To Ukulele strap - or not?

Got in to quite a debate recently on the merits (or otherwise) of using a strap on a ukulele - and it got me thinking.


ukulele strap


It became clear to me that there are a few people out there that actively resent the idea of using a strap (and are willing to tell others NOT to use one). I find that odd myself, but there you go. There are no 'rules' when it comes to straps despite what some may think.

I have been told that the ukulele is 'not intended to have a strap' - something I very much disagree with - the ukulele is just a musical instrument and it is permissible for it to take on new developments and features.
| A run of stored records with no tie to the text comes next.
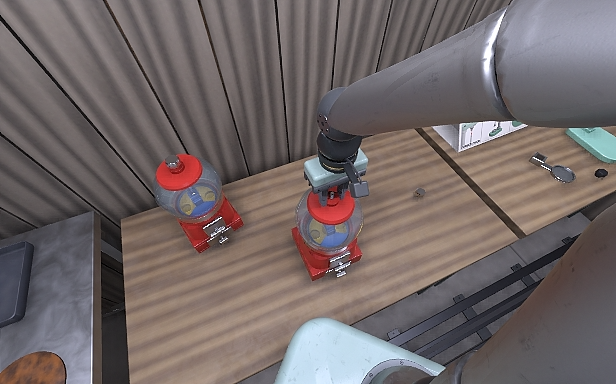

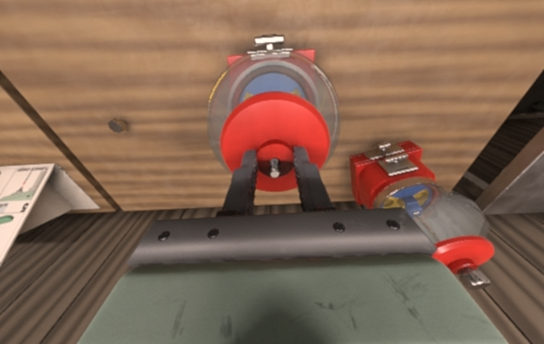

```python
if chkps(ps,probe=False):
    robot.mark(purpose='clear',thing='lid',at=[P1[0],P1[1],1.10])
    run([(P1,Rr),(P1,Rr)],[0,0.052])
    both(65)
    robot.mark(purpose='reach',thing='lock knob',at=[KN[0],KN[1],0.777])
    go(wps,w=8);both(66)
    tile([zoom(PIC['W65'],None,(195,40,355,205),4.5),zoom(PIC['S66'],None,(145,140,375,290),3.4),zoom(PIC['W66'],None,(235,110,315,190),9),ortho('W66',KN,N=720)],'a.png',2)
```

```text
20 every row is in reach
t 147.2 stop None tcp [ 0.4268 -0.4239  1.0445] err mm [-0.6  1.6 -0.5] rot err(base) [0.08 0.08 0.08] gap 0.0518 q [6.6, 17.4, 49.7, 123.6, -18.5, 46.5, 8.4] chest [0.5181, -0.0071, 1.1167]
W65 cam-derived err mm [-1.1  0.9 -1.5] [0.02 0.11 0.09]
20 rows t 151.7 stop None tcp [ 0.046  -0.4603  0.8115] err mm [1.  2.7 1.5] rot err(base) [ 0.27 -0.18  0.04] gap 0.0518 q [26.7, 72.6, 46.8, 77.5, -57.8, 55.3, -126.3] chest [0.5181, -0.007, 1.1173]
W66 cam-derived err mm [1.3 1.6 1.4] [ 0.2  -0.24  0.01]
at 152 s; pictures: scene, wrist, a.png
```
Sure, the earliest ukes were not played with straps, but if we take that logic, developments like electric ukuleles would equally become invalid. And that is just crazy - adding a strap button, or adding a pickup doesn't stop the instrument being a ukulele. Let's look at the guitar world, and the earliest spanish guitars - they did not employ straps and many spanish style players today still do not use them. Does that make the use of a studded leather strap on a Gisbon Les Paul invalid?  In fact, the traditional guitar is played sitting down - so what is all this standing up nonsense anyway? You get my point...
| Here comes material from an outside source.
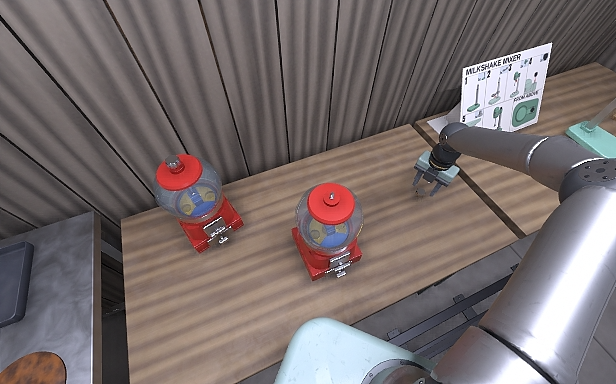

The view comes, I suspect, from the traditional history of the ukulele. A quick Google image search for traditional Hawaiian players will show very few using straps - and that is just fine. But equally you will not find any old pictures of traditional Hawaiian players with solid electrics, or ukuleles shaped like Flying V guitars - because they didn't exist. It doesn't make them wrong. (Well, actually, in the case of the latter, the jury may be out on that....)

I was also told that this view was supported by the fact that most ukuleles don't come with strap buttons. Sure, many don't, but equally some do, particularly on the larger sizes or those that have a pickup added. High end builders offer a button as an option and some fit them as standard. In fact I would expect that as time goes on, on larger ukes we may see more ukes ship from the factory with strap buttons added. Why? Because there is clearly a demand for them. People are adding them themselves. At a recent mass busk I attended there were dozens of players and the vast majority had straps.
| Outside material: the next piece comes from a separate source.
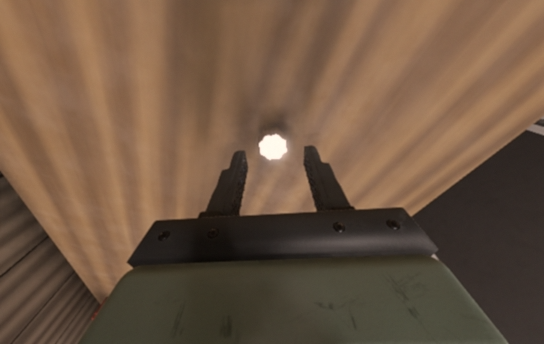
I was then told that using a strap is a 'crutch', that it will affect your playing style and you will never be able to go back to playing without one. Well, certainly learning to hold a uke without a strap is something that should be worked on by the absolute beginner, but I can honestly say that I have no issue moving from playing with a strap to playing without. As for it affecting playing style - well I think that is a misconception also and if anything I think they make playing, particularly fingerstyle, more comfortable.  That made me do a little bit of research as to who out there is using a strap on a ukulele when performing. The list of names is quite interesting. Jake Shimabukuro, Brittni Paiva, James Hill, Lil' Rev, Ken Middleton, Manitoba Hal, The Re-entrants, Victoria Vox, Jim D'Ville, Ralph Shaw - and countless others use straps sometimes. Is the strap affecting their playing style? Is it something they are using as a crutch? Quite honestly - anyone thinking Jake needs a crutch to support his playing needs to have a serious think about that!

jake shimabukuro with ukulele strap

James Hill with ukulele strap



So I therefore decided to post this for beginners as I am increasingly seeing questions being asked on forums and social media from beginners along these lines - do I need a strap? (and those shouting that the use of a strap is 'wrong')

My summary thoughts on this:

1. Do you NEED a strap? Well, no, nobody needs a strap, but there is absolutely nothing wrong with using one, it won't affect your playing, and if anything might make things easier. It is good to learn how to stand and hold a uke without one of course, but if you are playing regularly, then a strap is no bad thing to have - if nothing else, it makes you 'hands free' between songs (probably the main reason I use one). If you don't need one, don't use one. That's fine too!

2. I think size comes in to it. I don't use straps on my soprano ukes as I think that is overkill - they are very easy to hold anyway, but on a tenor or baritone in particular, I find a strap makes the whole playing experience that much nicer.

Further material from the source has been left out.